Juninho Mempertanyakan Keamanan Piala Dunia

Juninho Mempertanyakan Keamanan Piala Dunia

Juninho Mempertanyakan Keamanan Piala Dunia

Gelandang Vasco da Gama Juninho Pernambucano mulai sanksi terhadap keamanan di negaranya. Menjadi pihak penyelenggara pada Piala Dunia 2014 mendatang, mantan pemain Olympique Lyon itu mempertanyakan faktor keamanan di dalam stadion saat ajang musim panas nanti berlangsung. Pernambucano mengaku sangat terkejut melihat kekerasan yang terjadi di dalam stadion, sehingga sempat mengganggu perhelatan akhir musim kompetisi Liga Brasil pada Minggu kemarin, dan ia memperingkatkan kepada pemerintah daerah untuk memperhatikan hal-hal seperti ini. Salah seorang penonton terpaksa dievakuasi dari dalam stadion dengan menggunakan helikopter, yang sengaja mendarat di atas lapangan, dan dua pendukung lainnya juga dilarikan ke rumah sakit, setelah pendukung Atletico Paranaense dan Vasco da Gama bentrok di tribun penonton di Stadion Joinville, di mana lokasi pertandingan dipindahkan setelah Atletico dilarang bertanding di kandang sendiri.

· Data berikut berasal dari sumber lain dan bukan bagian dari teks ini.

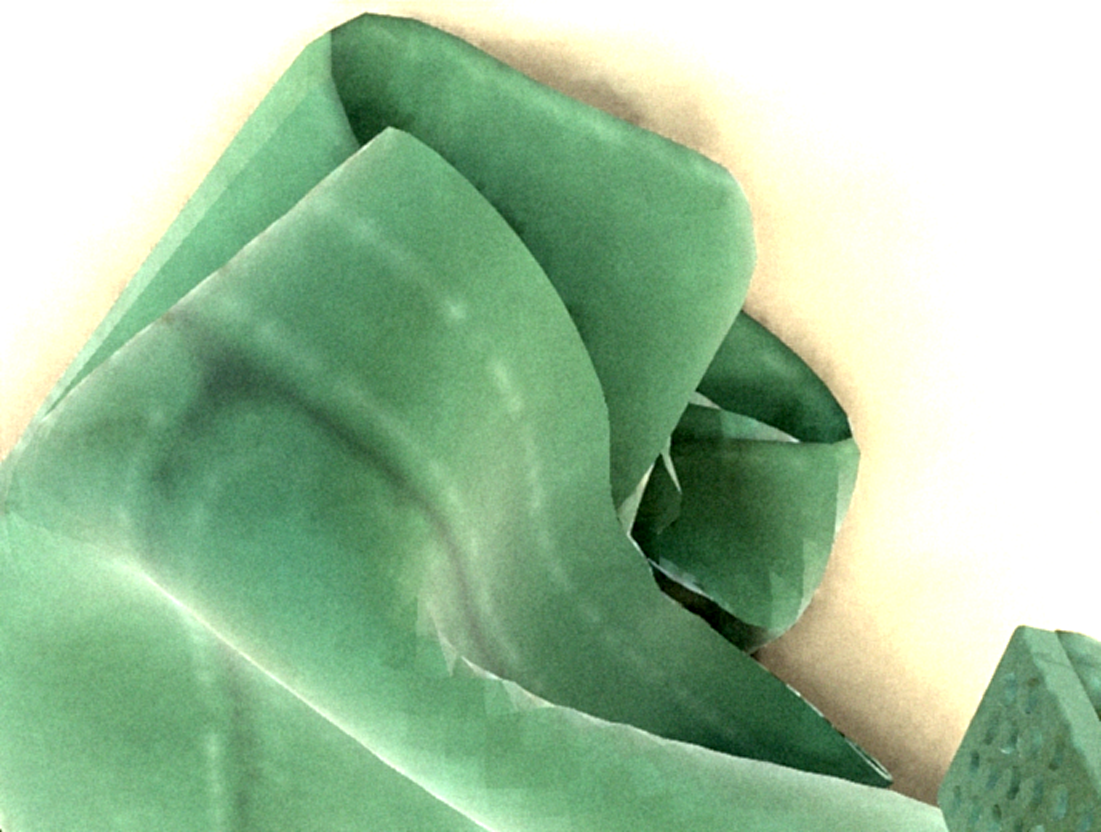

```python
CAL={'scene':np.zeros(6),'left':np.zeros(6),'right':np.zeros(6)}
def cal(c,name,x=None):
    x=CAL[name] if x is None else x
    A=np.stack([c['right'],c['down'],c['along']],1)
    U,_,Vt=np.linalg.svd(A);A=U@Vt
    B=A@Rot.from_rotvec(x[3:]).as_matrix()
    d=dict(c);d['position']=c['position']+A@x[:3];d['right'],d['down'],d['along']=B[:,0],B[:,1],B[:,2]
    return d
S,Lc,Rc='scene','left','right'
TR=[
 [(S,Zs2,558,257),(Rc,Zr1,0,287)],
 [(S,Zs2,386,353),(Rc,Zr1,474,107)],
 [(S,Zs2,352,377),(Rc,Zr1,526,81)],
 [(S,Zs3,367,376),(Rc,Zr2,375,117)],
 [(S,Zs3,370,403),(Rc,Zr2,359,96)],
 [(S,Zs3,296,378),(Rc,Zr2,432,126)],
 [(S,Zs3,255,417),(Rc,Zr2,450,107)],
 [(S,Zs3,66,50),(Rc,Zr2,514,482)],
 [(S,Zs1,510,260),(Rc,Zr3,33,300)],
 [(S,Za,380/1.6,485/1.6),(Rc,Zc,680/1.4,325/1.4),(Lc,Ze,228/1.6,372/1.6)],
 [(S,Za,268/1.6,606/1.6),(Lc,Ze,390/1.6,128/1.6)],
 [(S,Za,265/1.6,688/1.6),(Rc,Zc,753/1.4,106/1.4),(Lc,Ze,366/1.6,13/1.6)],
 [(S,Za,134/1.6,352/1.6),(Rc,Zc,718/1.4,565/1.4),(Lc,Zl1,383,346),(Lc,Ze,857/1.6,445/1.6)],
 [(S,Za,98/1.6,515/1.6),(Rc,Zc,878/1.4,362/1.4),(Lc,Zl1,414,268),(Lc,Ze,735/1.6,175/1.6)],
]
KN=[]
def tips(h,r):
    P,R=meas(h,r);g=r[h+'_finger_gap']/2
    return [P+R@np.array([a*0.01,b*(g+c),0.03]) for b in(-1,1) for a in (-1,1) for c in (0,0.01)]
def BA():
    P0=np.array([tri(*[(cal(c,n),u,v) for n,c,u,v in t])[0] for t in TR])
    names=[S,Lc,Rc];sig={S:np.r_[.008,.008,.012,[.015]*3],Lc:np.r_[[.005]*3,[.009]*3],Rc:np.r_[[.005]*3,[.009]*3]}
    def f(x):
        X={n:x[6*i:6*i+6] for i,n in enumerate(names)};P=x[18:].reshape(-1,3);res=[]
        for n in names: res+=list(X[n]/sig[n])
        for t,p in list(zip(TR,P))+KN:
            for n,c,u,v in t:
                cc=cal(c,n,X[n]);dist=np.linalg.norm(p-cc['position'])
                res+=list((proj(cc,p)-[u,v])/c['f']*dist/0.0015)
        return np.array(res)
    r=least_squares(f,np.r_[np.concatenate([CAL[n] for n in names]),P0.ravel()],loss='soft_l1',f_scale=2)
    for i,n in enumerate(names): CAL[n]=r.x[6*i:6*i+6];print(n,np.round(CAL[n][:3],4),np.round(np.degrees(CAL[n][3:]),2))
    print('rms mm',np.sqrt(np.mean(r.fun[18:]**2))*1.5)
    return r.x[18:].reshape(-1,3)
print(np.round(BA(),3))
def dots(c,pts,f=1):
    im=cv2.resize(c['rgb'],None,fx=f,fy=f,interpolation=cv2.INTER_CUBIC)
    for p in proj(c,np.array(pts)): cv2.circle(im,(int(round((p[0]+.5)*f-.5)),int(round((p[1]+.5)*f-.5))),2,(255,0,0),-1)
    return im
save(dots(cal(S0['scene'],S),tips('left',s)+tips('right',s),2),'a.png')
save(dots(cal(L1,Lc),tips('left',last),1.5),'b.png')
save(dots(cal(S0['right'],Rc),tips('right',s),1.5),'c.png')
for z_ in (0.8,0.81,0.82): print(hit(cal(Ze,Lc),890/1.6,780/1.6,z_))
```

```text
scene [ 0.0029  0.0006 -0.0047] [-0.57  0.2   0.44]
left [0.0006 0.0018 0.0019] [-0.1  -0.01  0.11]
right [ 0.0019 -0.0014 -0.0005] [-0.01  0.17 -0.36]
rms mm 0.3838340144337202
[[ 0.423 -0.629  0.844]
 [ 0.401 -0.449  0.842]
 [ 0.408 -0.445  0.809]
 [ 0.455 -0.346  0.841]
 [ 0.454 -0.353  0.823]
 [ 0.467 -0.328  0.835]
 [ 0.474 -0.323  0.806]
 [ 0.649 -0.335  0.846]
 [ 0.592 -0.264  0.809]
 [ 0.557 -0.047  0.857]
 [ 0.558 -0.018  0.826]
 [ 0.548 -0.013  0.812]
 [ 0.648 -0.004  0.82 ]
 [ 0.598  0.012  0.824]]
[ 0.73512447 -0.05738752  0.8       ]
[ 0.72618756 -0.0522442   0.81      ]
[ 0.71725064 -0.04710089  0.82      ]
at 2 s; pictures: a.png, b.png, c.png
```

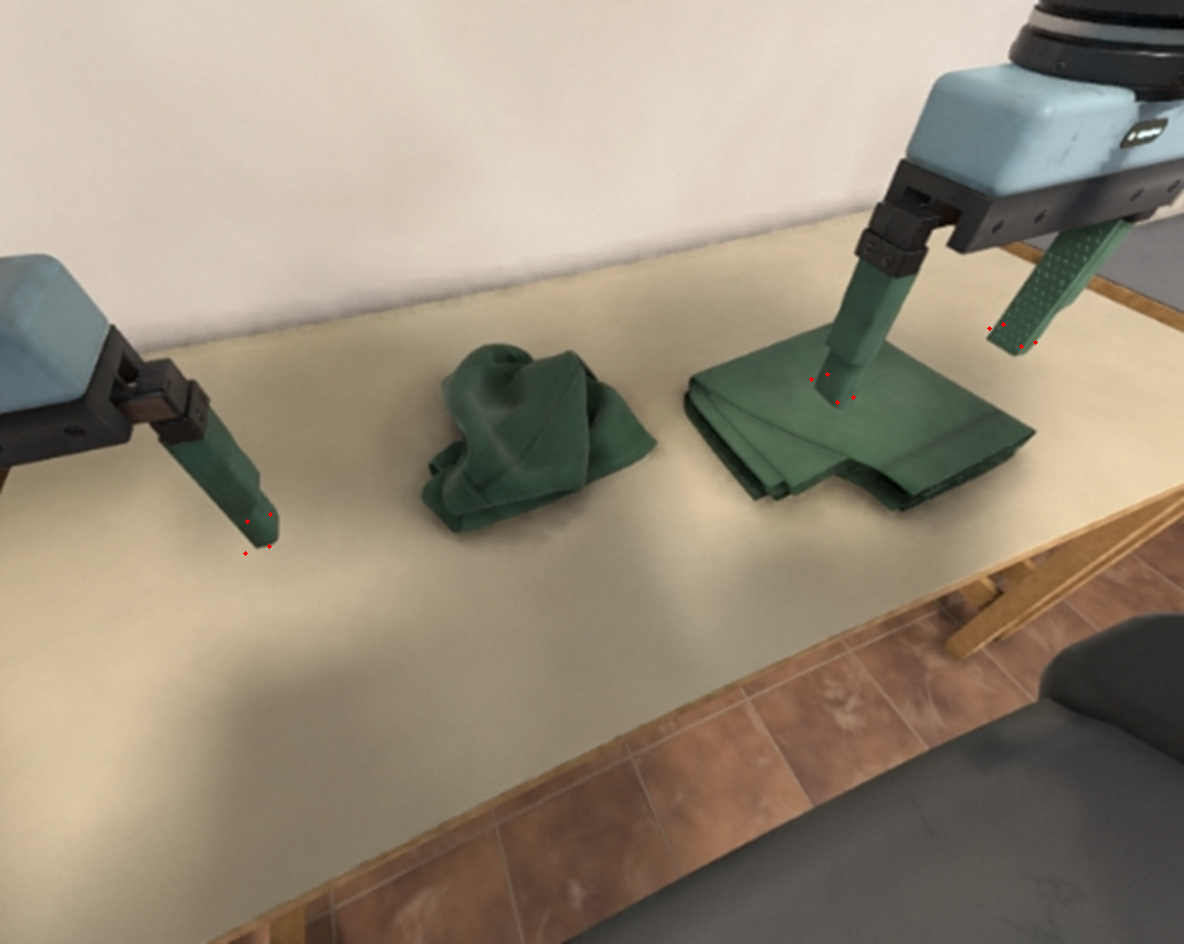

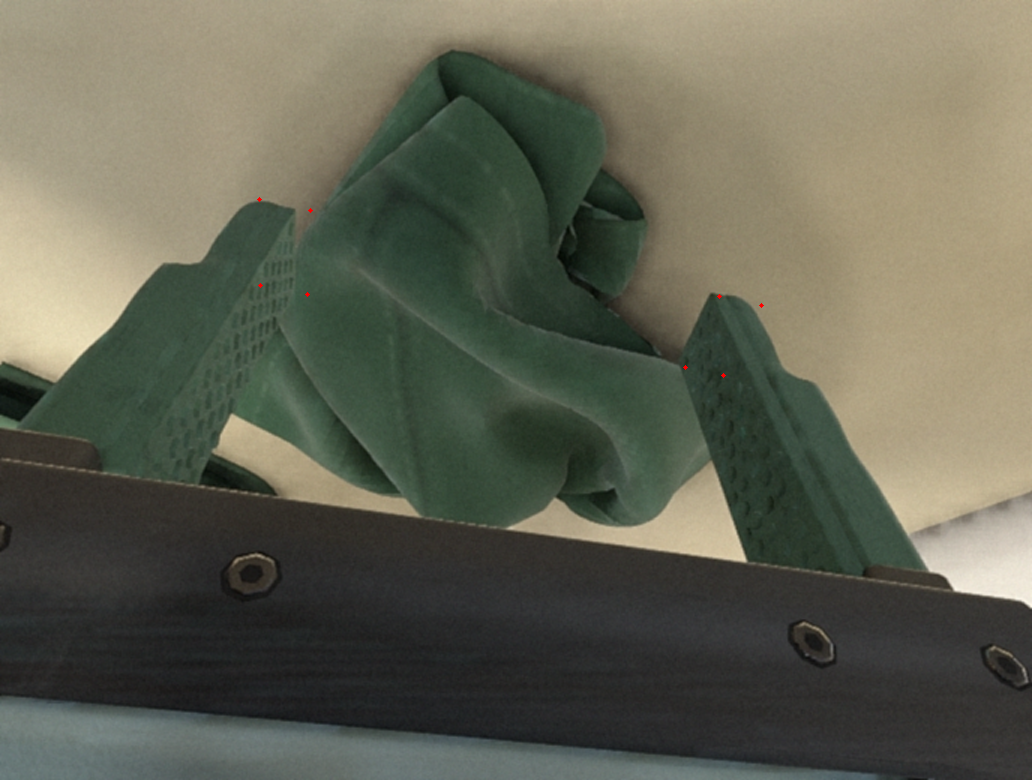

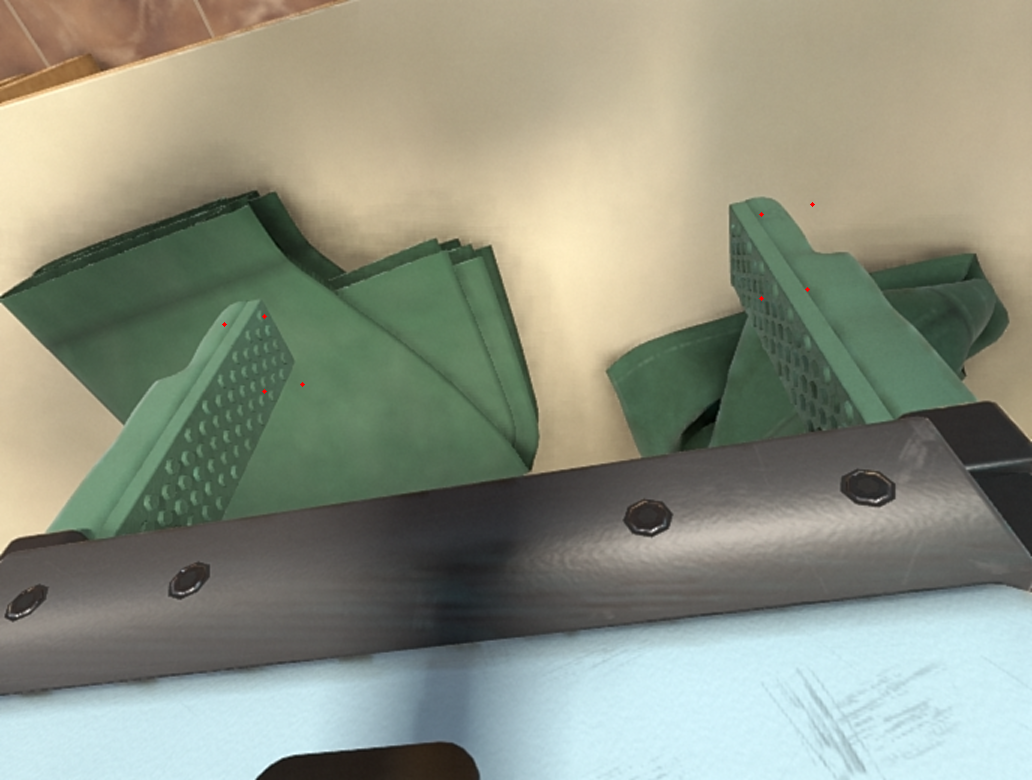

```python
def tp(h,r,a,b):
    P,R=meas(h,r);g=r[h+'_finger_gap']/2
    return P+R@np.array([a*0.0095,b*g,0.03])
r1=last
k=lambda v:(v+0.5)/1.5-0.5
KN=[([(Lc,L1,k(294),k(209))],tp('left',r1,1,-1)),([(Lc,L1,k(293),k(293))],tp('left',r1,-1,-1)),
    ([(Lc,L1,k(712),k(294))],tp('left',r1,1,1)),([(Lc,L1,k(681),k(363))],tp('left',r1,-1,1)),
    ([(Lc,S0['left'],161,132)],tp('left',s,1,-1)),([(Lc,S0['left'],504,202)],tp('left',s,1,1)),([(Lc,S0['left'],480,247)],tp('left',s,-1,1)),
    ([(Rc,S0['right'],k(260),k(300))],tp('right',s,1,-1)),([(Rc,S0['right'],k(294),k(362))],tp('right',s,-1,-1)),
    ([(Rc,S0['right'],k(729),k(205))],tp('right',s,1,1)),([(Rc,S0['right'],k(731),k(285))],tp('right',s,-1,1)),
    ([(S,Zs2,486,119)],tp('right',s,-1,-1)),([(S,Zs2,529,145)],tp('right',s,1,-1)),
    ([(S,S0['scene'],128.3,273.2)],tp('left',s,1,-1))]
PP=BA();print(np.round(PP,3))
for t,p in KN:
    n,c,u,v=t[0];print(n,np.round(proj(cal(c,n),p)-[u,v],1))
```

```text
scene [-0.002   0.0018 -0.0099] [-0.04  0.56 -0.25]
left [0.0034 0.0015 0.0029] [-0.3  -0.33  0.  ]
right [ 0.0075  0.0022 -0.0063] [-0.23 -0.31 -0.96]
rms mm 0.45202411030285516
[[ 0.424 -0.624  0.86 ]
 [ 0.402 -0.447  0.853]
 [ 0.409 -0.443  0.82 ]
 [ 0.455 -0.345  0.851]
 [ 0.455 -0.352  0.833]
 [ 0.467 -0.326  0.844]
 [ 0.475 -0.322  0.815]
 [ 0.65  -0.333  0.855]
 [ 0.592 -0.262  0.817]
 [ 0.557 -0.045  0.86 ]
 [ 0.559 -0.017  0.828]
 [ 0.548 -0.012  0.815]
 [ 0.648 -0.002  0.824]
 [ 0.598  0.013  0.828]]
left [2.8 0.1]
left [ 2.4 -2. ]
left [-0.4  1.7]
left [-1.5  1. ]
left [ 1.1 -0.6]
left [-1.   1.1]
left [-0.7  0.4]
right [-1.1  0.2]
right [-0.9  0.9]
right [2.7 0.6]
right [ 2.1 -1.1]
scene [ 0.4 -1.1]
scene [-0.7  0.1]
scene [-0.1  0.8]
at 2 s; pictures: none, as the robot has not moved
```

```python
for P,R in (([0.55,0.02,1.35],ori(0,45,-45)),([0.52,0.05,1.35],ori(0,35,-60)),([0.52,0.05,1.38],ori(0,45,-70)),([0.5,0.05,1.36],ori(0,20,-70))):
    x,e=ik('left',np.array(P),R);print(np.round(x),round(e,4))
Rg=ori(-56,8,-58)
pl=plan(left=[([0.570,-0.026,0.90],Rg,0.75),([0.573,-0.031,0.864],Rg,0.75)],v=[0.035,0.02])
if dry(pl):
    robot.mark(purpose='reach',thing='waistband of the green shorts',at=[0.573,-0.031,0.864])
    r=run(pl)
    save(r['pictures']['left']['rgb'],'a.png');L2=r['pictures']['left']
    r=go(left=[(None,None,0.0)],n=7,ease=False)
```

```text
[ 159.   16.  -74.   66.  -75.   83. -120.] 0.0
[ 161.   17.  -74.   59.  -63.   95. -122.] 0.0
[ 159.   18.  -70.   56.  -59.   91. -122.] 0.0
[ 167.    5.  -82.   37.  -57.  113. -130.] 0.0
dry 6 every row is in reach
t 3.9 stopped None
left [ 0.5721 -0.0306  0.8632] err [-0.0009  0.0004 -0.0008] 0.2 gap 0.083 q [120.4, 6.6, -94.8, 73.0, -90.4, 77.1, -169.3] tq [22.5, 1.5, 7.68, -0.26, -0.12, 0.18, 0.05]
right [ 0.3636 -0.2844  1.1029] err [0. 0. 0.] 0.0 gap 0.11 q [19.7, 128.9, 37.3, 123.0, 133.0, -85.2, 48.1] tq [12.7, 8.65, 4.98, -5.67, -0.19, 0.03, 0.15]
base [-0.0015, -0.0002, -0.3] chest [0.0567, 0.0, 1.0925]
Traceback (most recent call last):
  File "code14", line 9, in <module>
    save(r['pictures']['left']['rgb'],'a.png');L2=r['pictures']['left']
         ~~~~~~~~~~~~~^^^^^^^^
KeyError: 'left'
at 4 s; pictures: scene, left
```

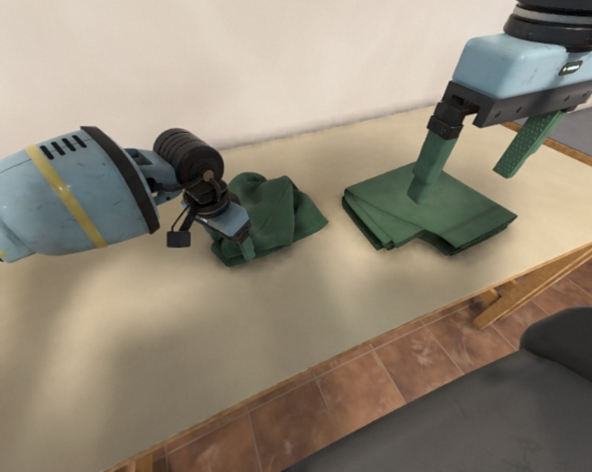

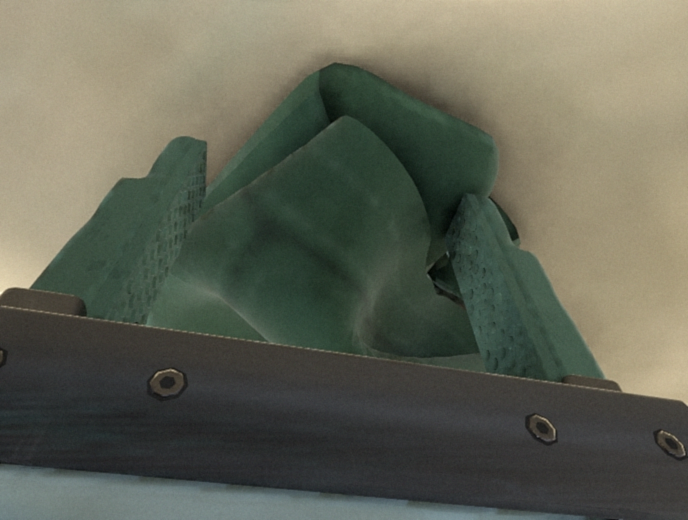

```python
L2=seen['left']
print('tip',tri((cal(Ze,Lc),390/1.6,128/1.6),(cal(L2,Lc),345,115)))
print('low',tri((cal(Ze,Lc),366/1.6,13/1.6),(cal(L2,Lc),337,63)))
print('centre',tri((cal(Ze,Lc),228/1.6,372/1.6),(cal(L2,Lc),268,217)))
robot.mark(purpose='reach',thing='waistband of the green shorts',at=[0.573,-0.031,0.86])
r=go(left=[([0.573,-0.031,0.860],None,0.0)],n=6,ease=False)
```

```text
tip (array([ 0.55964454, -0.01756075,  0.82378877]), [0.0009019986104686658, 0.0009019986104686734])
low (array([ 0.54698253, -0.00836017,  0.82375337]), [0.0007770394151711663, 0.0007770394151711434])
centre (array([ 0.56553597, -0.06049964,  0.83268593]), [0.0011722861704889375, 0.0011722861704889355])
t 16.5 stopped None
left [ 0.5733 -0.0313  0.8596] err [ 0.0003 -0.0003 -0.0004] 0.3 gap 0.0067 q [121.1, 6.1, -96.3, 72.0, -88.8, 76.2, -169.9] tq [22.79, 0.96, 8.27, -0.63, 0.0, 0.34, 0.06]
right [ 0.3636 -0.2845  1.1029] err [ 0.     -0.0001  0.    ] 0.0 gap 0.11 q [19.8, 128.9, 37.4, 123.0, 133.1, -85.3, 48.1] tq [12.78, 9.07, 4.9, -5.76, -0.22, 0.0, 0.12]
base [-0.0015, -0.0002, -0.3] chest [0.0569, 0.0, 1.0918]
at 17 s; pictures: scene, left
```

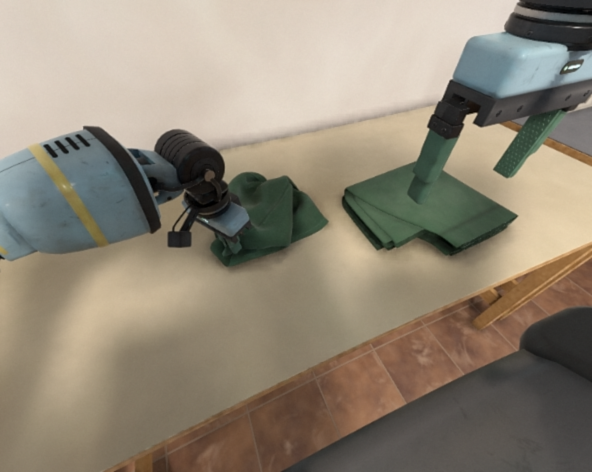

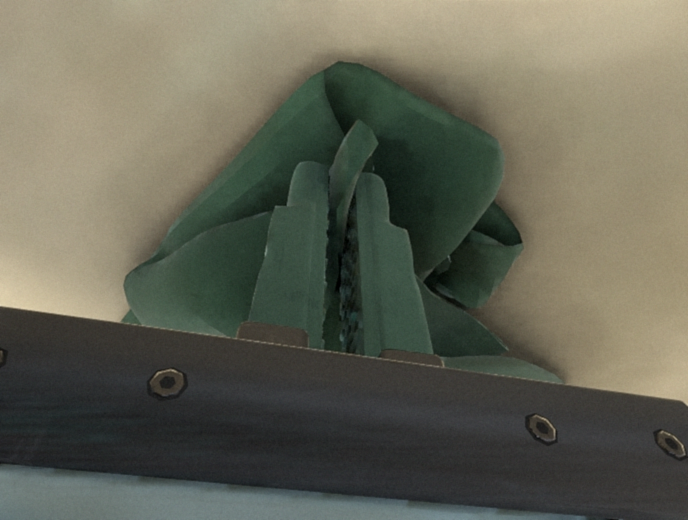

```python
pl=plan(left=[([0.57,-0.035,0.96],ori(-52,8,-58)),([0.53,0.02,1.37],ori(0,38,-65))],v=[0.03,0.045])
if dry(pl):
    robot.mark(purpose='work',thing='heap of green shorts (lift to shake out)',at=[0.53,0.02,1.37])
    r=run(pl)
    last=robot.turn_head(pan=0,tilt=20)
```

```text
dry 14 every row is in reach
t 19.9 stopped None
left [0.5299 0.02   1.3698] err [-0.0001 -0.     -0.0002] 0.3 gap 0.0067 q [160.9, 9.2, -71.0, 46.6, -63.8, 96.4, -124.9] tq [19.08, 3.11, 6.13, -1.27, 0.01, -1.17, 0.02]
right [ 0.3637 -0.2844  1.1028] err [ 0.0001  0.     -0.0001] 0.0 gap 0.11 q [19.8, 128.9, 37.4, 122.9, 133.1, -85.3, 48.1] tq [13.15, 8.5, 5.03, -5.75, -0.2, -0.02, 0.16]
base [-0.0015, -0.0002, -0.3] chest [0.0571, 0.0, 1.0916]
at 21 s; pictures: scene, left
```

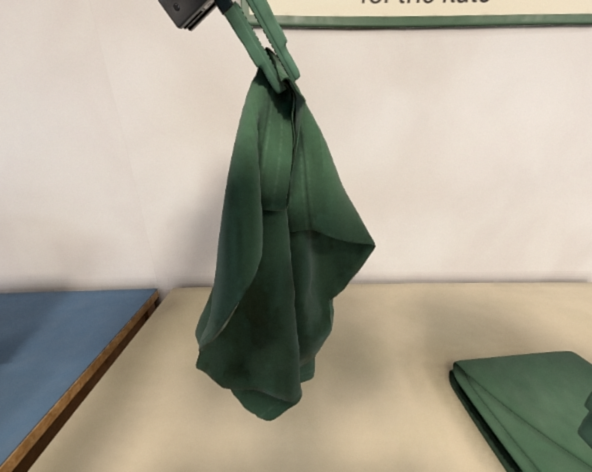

Pertandingan tersebut yang dimenangkan oleh Atletico dengan skor 5-1 untuk mengklaim satu tempat di ajang Copa Libertadores dan sekaligus menendang Vasco da Gama degradasi dari divisi utama, terpaksa dihentikan pada menit ke-15 dan ditunda lebih dari satu jam, sebelum akhirnya polisi anti huru hara melempar gas air mata dan peluru karet untuk membubarkan masing-masing pendukung. Juninho, yang merupakan mantan pahlawan Olympique Lyon dan saat ini terikat kontrak untuk klub lokal Vasco da Gama, setelah hengkang dari New York Red Bulls namun absen sejak November lalu karena cedera dan kemungkinan membuatnya bakal mengambil keputusan untuk pensiun di usia 38 tahun, mengatakan ia sangat takut melihat kejadian tersebut. “Saya benar-benar habis kata dan tidak percaya akan apa yang saya lihat dari televisi,” kecam Juninho. “Bahkan saya meminta anak perempuan saya untuk pergi dari ruangan agar tidak melihat kejadian buruk seperti itu. Saya melihat sejumlah pemain mulai berlari di dalam lapangan dan kemudian menangis dan tidak ingin melanjutkan pertandingan ini.

“Tentu saja kejadian dan peristiwa itu akan selalu terkenang dalam lubuk pencinta sepakbola. Ini tentu saja sangat memalukan dan mengecewakan, dan saya berharap pihak pemerintahan setempat harus menanggapi hal ini dengan serius, karena bila tidak seluruh dunia saat ini sedang menunggu langkah-langkah yang tepat. Brasil akan menjadi pihak tuan rumah Piala Dunia dan keamanan wajib diperoleh semua pihak.” Perseteruan yang terjadi di Joinville merupakan insiden terbaru dari serangkaian yang mewarnai perhelatan sepakbola Brasil, yang hanya kurang dari satu tahun akan menjadi pihak penyelenggara Piala Dunia mendatang.

Bahkan salah satu babak kualifikasi Copa Libertadores lalu antara Gremio dan LDU pada Januari, hampr berakhir dengan sebuah tragedi berdarah, ketika penghalang keamanan di dalam stadion Arena do Gremio yang baru diresmikan rubuh, sementara hanya berselang satu bulan saja, anak berusia 14 tahun dari pendukung klub Bolivia, San Jose, dibunuh dengan menggunakan suar ketika terjadi bentrokan yang mewarnai Copa Libertadores melawan Corinthians. Bahkan di awal bulan ini, beberapa bagian di stadion Sao Paulo, yang akan menjadi salah satu laga pembukaan pada Piala Dunia 2014 ambruk, dan setidaknya menewaskan dua orang dan menyebabkan kerusakan yang cukup parah.